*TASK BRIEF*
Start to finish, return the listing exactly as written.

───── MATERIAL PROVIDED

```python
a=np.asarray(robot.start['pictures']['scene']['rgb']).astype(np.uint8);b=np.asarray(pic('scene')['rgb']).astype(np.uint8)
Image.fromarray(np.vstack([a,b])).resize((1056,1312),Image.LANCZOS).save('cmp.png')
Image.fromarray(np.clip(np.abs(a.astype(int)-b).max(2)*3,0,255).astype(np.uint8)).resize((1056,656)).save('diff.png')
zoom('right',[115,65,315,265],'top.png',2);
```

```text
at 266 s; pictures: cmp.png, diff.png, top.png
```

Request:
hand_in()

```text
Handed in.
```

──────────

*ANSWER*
```python
a=np.asarray(robot.start['pictures']['scene']['rgb']).astype(np.uint8);b=np.asarray(pic('scene')['rgb']).astype(np.uint8)
Image.fromarray(np.vstack([a,b])).resize((1056,1312),Image.LANCZOS).save('cmp.png')
Image.fromarray(np.clip(np.abs(a.astype(int)-b).max(2)*3,0,255).astype(np.uint8)).resize((1056,656)).save('diff.png')
zoom('right',[115,65,315,265],'top.png',2);
```

```text
at 266 s; pictures: cmp.png, diff.png, top.png
```

Request:
hand_in()

```text
Handed in.
```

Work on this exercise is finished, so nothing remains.